If you go to a regular licensed therapist who has no familiarity with non-ordinary states of consciousness, there's a real chance they will pathologize what happened to you. They may try to frame visionary or mystical content as dissociation, psychosis, or magical thinking. They may try to "work through" the experience using standard cognitive tools that weren't designed for it. They may be personally uncomfortable with the territory and project that discomfort onto you.
None of this is malicious. It's a training gap. Standard clinical training doesn't cover psychedelic states. It's not in the curriculum. So a well-meaning therapist may do harm simply by applying the wrong framework.

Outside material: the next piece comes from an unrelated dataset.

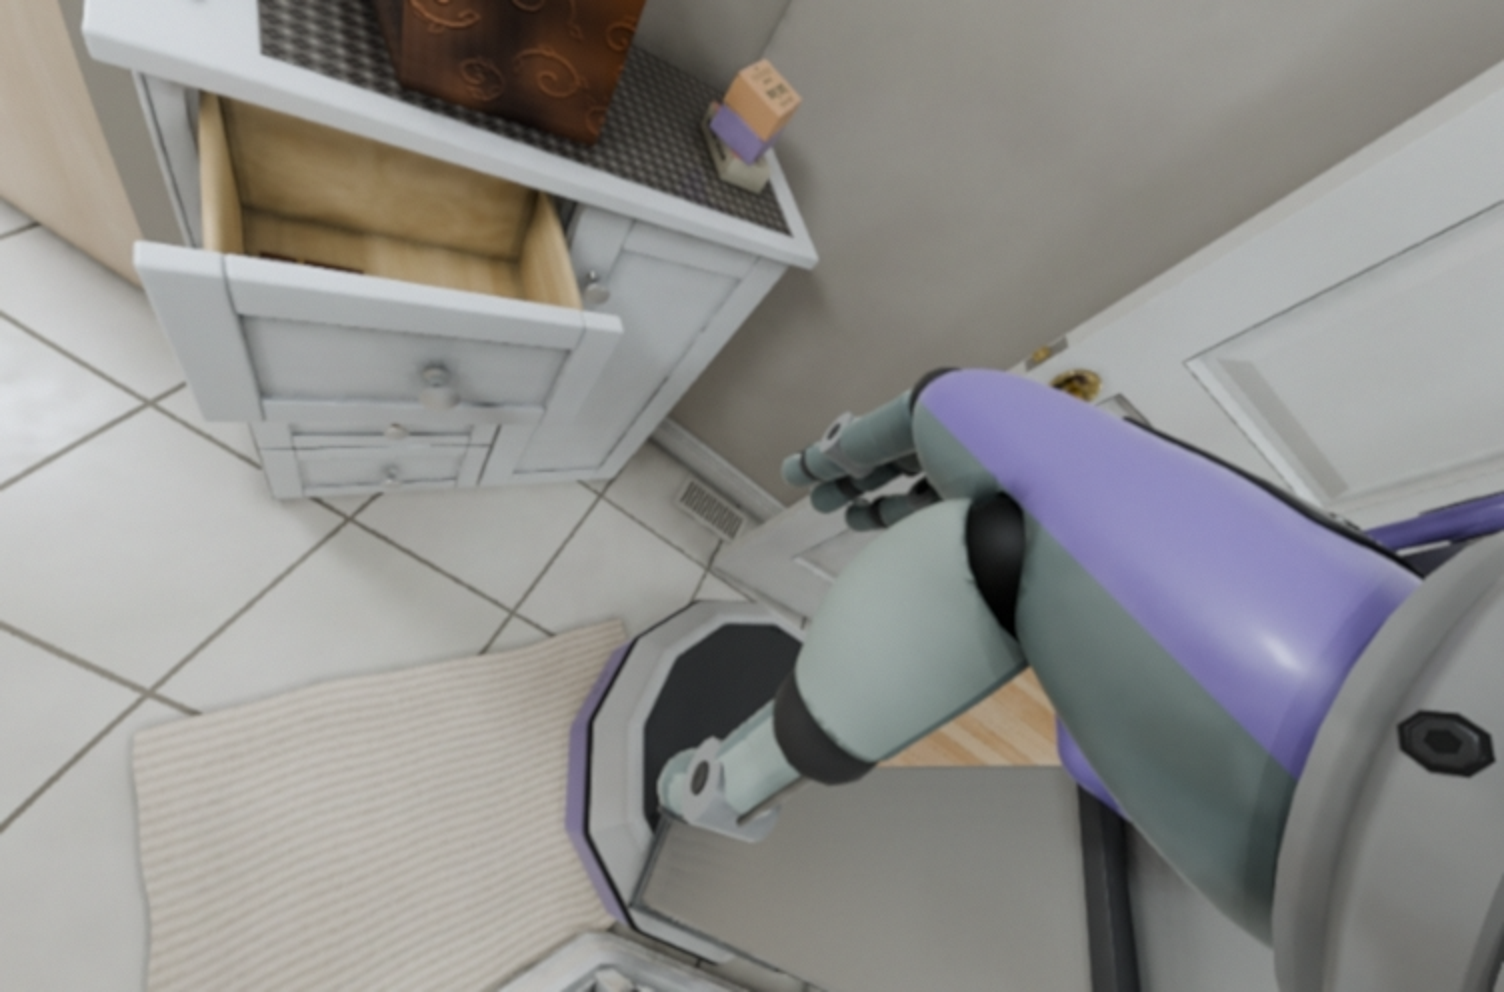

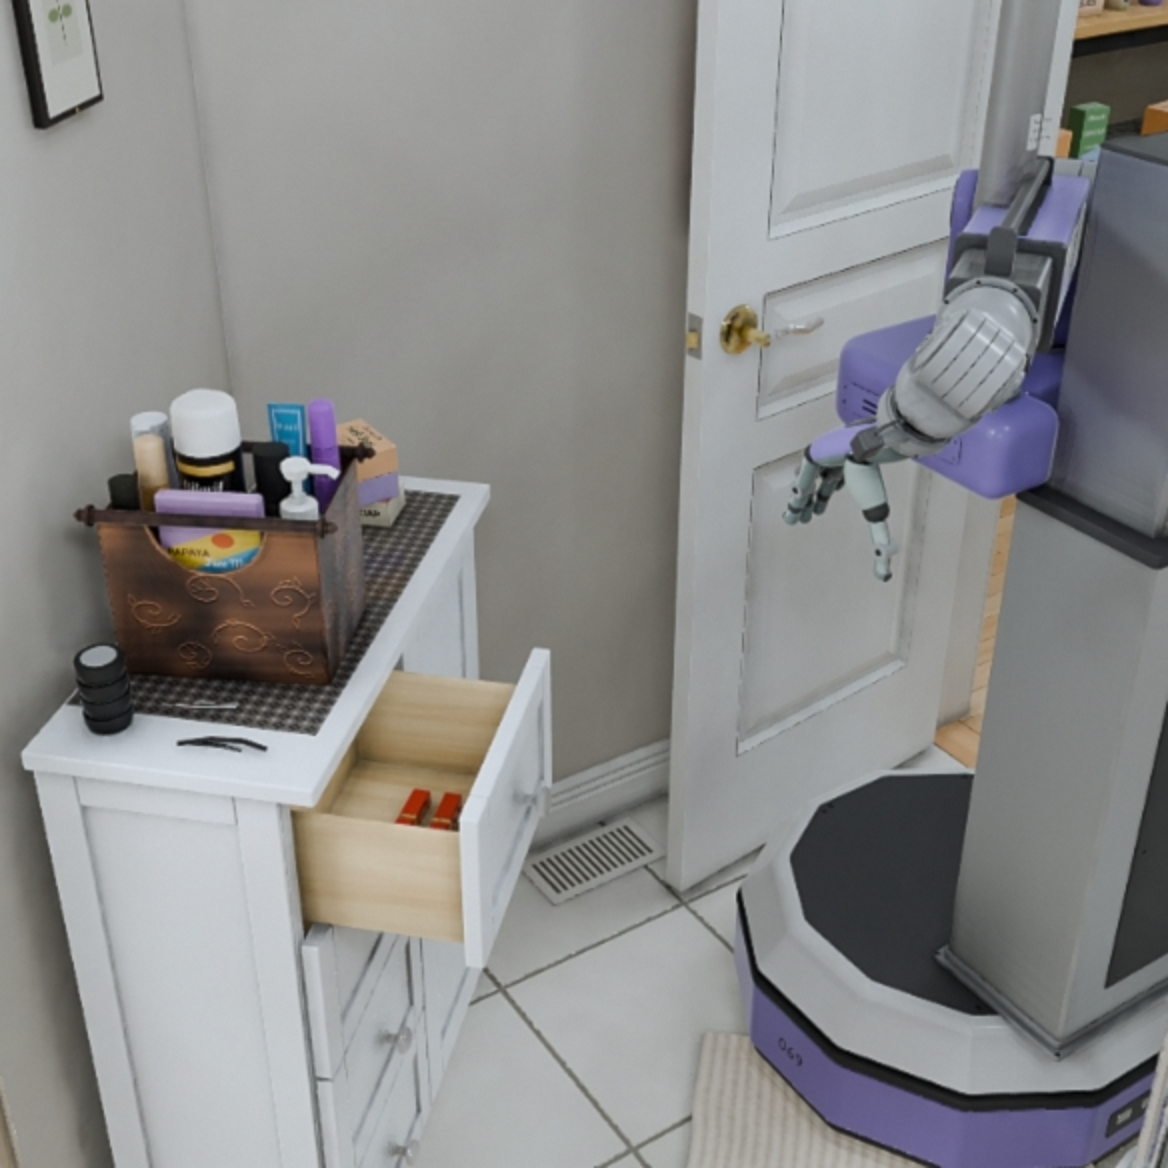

The ibogaine experience in particular has properties that make this especially relevant. The duration (up to 36 hours), the vivid visual component, the emotional depth, the retrospective clarity about one's own life, the sometimes-spiritual quality of the material: these are categories that don't map well onto the DSM. A clinician who insists on mapping them there anyway can flatten or invalidate something that genuinely needs space to unfold.

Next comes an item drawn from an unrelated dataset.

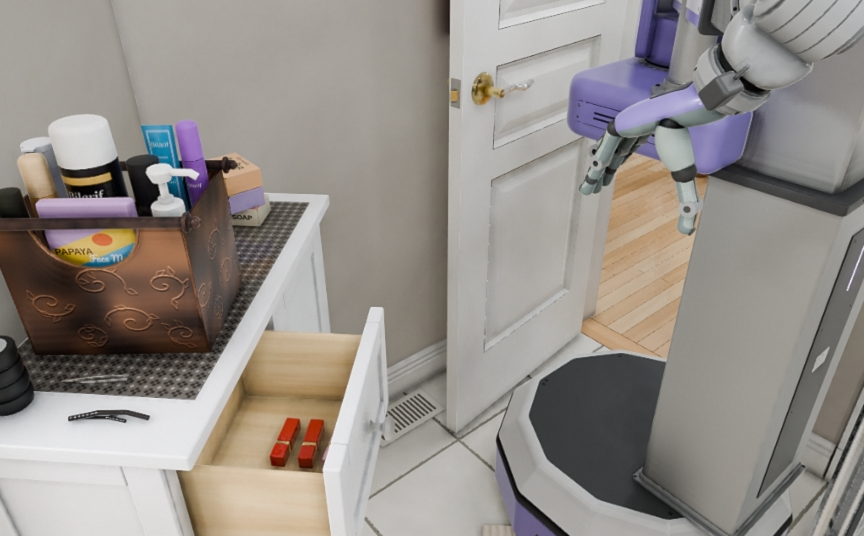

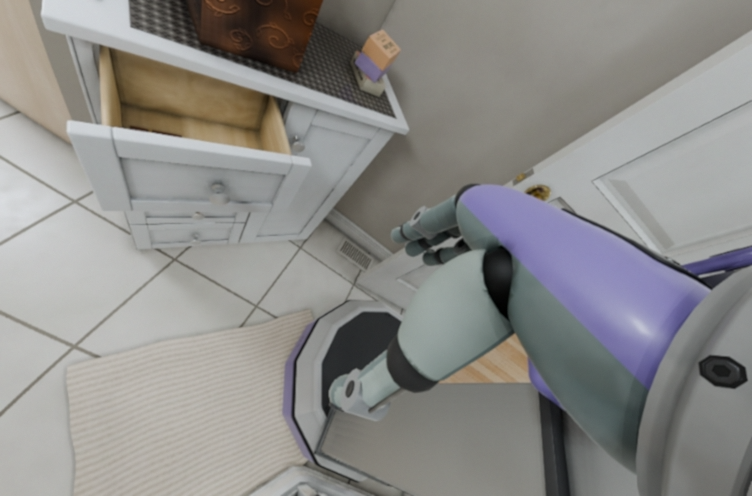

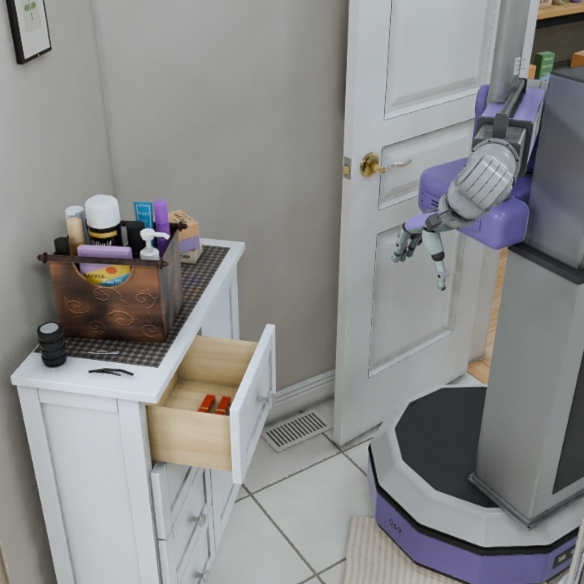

This doesn't mean your regular therapist is useless or that you should abandon any existing therapeutic relationship. It means the integration work probably needs a different container.
What to look for in a practitioner
The honest caveat first: there is no universal certification for "psychedelic integration therapist." Anyone can use that label. The training programs that exist (Fluence, the Integrative Psychiatry Institute, PRATI, the MAPS training program) vary in depth and rigor, and none of them are legally required to hold out as an integration practitioner. This is a buyer-beware field.
That said, there are signals worth looking for.
Training and credentials. Has the practitioner completed a recognized psychedelic training program? Are they a licensed mental health provider (therapist, psychologist, licensed counselor) who has added psychedelic training on top? Or are they a coach or guide operating outside the licensed mental health framework? The latter isn't automatically disqualifying, but you should know what you're working with.
Familiarity with ibogaine specifically. Psychedelic integration is not one-size-fits-all. Ibogaine is not the same as psilocybin, not the same as MDMA, not the same as ketamine. A practitioner who has only worked with microdosing clients is not the same as one who has supported people through full flood doses. Ask directly: have you worked with ibogaine? How many clients? What's distinctive about integration after ibogaine compared to other substances?
Approach and stance. In your initial consultation, pay attention to how they talk about the experience. Do they seem curious about what happened to you, or do they seem to have a pre-loaded framework they're about to apply to you? The right practitioner holds the experience lightly. They follow your lead. They're comfortable with uncertainty and don't need to resolve it prematurely.
Absence of promises. Anyone who promises outcomes is selling you something. Integration therapy is a support process. It increases the probability of meaningful change; it doesn't guarantee it. A practitioner who tells you they can "anchor your insights" or "lock in your healing" is using language that should make you cautious.
Red flags
A short list, plainly stated.
Someone who calls themselves a "guide" and offers to facilitate additional ceremonies as part of integration. That's not integration. That's re-dosing.
Someone who centers their own story more than yours in the consultation. You're interviewing them.
Someone who is visibly uncomfortable when you describe the actual content of your experience. If they flinch, they're not ready for this work.
Someone who suggests you need to "go back in" to complete something that wasn't finished. Post-ibogaine, that framing should raise a flag. Ibogaine has a cardiac risk profile that makes casual redosing genuinely dangerous. A good integration practitioner knows this.
Someone who won't answer direct questions about their training, their licensing status, or how many clients they've worked with in this context.